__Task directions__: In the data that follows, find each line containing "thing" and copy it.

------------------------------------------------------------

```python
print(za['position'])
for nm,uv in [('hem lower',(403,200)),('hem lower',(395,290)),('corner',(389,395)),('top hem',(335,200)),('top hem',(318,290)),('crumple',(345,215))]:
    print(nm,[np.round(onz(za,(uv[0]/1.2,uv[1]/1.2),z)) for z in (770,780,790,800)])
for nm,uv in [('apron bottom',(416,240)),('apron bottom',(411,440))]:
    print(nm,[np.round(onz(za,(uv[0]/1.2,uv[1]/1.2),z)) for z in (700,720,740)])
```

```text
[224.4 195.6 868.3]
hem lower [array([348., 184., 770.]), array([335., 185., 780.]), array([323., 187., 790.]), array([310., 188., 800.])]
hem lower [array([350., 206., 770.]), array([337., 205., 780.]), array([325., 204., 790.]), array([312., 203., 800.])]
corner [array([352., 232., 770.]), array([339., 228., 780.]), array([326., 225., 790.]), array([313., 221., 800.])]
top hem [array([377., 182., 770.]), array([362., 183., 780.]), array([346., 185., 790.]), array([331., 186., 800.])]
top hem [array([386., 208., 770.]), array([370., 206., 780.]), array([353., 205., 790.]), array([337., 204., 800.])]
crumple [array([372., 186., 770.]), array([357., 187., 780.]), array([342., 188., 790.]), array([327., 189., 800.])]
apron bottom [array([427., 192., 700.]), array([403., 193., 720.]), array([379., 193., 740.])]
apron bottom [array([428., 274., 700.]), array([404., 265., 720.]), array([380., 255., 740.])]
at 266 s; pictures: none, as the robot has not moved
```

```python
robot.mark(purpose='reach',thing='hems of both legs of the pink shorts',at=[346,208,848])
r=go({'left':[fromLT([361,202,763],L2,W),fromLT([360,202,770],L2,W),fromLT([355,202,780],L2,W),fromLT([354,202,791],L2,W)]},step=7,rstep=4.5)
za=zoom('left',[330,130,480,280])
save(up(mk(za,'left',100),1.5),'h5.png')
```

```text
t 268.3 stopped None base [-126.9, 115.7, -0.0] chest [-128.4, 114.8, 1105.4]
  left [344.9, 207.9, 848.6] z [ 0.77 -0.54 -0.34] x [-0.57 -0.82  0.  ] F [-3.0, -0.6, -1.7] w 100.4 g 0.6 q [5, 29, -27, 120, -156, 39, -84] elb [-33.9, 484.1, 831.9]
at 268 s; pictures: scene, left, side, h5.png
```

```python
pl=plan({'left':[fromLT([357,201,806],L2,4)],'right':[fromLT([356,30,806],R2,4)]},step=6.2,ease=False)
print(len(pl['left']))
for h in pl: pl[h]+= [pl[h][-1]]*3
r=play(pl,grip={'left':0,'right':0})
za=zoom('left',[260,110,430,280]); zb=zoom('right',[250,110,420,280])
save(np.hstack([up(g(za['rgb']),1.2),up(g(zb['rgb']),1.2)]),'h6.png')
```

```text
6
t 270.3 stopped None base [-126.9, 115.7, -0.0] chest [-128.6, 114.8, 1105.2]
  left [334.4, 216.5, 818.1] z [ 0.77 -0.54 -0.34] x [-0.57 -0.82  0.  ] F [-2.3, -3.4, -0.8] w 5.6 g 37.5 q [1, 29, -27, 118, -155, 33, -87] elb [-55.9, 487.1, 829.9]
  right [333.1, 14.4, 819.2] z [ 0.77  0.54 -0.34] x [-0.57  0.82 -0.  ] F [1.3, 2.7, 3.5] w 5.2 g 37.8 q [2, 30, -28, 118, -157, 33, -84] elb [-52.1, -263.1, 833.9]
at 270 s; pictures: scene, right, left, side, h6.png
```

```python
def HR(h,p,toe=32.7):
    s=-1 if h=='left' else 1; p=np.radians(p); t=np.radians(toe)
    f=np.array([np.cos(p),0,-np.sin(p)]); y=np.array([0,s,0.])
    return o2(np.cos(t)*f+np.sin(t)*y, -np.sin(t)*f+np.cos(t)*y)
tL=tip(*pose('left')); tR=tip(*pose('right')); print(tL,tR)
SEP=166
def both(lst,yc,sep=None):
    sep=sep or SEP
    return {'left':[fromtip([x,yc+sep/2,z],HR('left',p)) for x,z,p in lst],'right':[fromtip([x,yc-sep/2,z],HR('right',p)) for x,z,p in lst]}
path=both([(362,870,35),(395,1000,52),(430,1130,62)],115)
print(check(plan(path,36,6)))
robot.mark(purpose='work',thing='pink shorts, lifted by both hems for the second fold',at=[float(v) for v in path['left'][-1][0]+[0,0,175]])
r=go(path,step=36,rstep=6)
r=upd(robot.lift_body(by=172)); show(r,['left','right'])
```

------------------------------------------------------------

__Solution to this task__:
robot.mark(purpose='reach',thing='hems of both legs of the pink shorts',at=[346,208,848])
robot.mark(purpose='work',thing='pink shorts, lifted by both hems for the second fold',at=[float(v) for v in path['left'][-1][0]+[0,0,175]])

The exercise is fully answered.